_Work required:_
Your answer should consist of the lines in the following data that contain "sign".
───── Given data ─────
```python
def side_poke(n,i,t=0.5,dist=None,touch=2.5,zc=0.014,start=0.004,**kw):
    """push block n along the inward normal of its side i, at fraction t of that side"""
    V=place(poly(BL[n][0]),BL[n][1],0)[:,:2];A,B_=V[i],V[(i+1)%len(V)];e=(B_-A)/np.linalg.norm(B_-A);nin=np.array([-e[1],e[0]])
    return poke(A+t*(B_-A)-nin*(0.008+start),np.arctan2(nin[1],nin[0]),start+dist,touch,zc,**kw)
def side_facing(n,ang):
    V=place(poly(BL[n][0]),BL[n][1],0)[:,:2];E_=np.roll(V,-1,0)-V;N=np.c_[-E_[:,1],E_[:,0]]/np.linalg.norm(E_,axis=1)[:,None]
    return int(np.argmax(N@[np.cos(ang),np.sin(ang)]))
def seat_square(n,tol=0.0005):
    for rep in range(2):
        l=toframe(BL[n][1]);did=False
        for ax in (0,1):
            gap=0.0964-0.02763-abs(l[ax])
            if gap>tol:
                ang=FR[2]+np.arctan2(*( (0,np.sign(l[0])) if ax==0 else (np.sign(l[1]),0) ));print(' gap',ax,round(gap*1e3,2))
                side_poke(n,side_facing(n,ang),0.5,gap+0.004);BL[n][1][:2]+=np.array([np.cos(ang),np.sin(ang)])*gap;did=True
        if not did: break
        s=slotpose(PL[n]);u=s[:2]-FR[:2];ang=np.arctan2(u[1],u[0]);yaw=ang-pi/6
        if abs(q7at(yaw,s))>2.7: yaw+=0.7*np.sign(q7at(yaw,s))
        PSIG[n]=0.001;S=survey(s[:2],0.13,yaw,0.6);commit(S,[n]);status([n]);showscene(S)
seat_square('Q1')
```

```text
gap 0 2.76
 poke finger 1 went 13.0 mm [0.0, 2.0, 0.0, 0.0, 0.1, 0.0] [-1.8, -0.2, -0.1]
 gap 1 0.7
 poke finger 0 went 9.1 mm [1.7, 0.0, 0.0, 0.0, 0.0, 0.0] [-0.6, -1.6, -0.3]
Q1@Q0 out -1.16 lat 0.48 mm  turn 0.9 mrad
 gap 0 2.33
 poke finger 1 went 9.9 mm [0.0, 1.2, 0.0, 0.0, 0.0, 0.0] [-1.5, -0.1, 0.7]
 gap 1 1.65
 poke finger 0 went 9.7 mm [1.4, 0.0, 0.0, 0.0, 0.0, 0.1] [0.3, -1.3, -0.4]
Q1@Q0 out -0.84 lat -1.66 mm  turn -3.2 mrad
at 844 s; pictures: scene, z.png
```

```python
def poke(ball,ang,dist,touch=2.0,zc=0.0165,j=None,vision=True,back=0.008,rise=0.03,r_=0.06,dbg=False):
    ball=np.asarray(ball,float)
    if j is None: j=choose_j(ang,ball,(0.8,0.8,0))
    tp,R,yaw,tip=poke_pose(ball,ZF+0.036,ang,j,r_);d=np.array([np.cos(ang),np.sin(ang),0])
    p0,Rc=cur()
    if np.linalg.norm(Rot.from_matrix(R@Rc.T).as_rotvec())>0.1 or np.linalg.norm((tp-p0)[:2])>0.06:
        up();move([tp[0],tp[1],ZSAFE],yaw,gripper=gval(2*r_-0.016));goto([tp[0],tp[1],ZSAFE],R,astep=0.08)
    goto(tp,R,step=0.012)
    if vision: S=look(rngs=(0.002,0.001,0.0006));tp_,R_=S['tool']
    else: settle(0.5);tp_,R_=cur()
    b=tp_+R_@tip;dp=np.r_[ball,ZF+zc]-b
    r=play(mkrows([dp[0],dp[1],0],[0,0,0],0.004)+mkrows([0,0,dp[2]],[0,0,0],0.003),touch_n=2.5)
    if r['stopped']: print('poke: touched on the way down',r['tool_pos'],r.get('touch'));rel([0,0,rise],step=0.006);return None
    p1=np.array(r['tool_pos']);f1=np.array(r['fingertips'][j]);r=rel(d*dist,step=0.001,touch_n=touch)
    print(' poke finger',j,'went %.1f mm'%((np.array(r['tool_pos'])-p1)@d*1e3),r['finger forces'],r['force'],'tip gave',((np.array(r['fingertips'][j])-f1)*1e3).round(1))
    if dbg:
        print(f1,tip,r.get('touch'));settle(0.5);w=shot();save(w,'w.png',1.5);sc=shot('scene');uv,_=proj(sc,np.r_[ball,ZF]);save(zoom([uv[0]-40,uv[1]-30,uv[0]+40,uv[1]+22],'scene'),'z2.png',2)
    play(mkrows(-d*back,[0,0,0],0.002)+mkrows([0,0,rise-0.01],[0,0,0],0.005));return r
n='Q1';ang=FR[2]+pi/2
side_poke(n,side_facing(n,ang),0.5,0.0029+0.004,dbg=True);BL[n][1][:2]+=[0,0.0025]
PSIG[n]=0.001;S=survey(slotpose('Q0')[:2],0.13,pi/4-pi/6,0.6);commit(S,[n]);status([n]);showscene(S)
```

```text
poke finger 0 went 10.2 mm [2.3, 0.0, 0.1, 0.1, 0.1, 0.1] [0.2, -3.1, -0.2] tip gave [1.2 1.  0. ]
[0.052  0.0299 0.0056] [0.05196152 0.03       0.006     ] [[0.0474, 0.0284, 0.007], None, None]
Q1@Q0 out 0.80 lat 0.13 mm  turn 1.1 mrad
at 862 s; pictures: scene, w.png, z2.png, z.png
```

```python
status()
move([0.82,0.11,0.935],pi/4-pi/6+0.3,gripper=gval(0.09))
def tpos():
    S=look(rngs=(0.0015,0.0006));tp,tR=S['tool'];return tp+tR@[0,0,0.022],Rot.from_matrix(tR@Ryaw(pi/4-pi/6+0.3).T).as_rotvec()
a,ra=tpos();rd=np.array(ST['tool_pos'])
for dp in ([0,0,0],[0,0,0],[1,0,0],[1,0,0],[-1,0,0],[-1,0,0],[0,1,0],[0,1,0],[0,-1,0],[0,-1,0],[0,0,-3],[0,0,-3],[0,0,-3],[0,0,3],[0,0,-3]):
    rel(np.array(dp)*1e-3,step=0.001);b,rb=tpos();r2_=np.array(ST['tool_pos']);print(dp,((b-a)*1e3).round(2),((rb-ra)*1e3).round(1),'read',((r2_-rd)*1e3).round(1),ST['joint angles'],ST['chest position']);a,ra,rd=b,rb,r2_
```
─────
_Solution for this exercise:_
                ang=FR[2]+np.arctan2(*( (0,np.sign(l[0])) if ax==0 else (np.sign(l[1]),0) ));print(' gap',ax,round(gap*1e3,2))
        if abs(q7at(yaw,s))>2.7: yaw+=0.7*np.sign(q7at(yaw,s))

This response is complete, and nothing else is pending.